To conceive of these characters as somehow in direct competition with one another is to mistake a genuine drama for reality television. The way character arcs intersect and collide with one another in The Wire is part of what makes it so compelling in the first place. Beefs turn into alliances out of shared goals (consider Omar and Brother Mouzone), people in power create monsters they can’t control (think of the way Valchek’s crusade empowers the detail), characters’ best trait are also their downfall (how McNulty’s dogged competitiveness makes him both “real police” and a terrible husband).
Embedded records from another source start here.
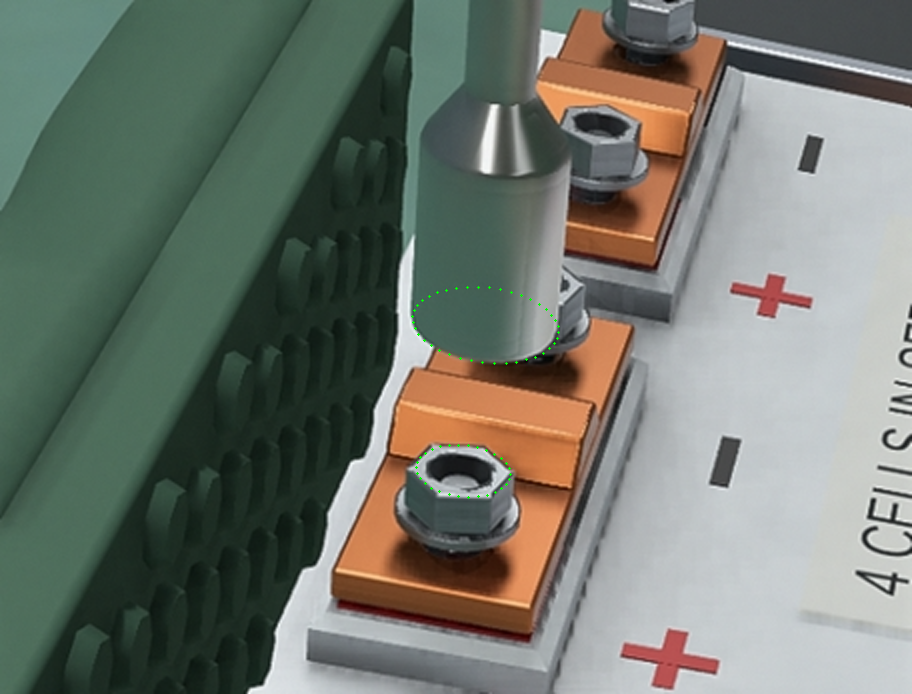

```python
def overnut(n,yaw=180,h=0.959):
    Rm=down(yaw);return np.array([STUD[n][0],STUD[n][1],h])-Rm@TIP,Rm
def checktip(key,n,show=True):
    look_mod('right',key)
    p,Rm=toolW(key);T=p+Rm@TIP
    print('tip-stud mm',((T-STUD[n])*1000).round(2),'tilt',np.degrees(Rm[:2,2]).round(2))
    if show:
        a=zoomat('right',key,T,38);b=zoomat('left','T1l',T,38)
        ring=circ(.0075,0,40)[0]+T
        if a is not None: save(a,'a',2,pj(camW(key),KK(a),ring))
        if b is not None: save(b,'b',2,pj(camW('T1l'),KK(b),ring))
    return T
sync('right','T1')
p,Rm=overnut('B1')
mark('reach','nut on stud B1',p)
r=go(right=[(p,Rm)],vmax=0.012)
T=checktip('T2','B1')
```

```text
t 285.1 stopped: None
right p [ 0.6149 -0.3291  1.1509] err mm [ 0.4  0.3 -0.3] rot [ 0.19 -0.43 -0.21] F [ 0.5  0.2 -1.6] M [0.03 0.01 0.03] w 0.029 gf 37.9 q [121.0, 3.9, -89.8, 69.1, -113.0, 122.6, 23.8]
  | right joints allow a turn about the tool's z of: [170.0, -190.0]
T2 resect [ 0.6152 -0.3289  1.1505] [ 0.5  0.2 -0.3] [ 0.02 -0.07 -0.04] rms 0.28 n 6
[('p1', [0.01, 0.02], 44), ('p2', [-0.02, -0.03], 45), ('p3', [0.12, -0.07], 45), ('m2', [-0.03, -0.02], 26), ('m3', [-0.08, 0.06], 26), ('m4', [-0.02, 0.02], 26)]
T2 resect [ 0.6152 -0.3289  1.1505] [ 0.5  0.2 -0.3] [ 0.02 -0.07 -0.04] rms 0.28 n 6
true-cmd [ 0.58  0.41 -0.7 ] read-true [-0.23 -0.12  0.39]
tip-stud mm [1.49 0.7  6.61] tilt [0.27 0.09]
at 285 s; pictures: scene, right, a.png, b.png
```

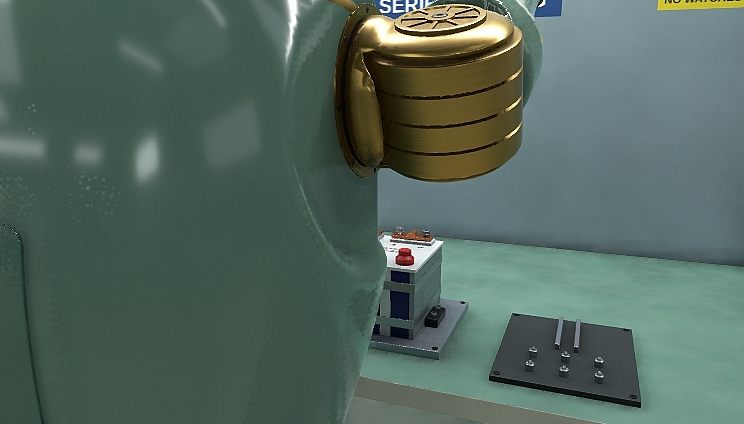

That last point relates directly to the epigraph to this post, where creator David Simon talks about the connection of the series to Greek tragedy. The classic idea of the tragic flaw runs through the heart of The Wire and it’s yet another reason why having these characters compete in a tournament cheapens them. This bracket idea leads to people arguing about who’s harder, Avon or Stringer, when in the actual narrative fabric of the show, these two characters both strengthen and weaken each other at different points. Stringer’s entrepreneurial streak helps them succeed once Avon’s street-level tactics have gotten them to a place of power. But then these same traits turn on them, threatening the empire they’ve built.

This is where it starts to get really weird, though, because the same thing that shortchanges these characters in a tournament is the same thing that creates meaning in an actual bracket-style tournament like March Madness. Many teams (like characters in a story) are flawed in ways that are also strengths, and running into a buzzsaw of an opponent who matches up just right can be their downfall. Teams predicated on offense run their opponents out of the gym until they run into a team that slows them down. Methodical half-court teams get countered by swarming defenses. But this similarity to classical narrative structures in a tournament is actually why this whole Smacketology thing is backwards.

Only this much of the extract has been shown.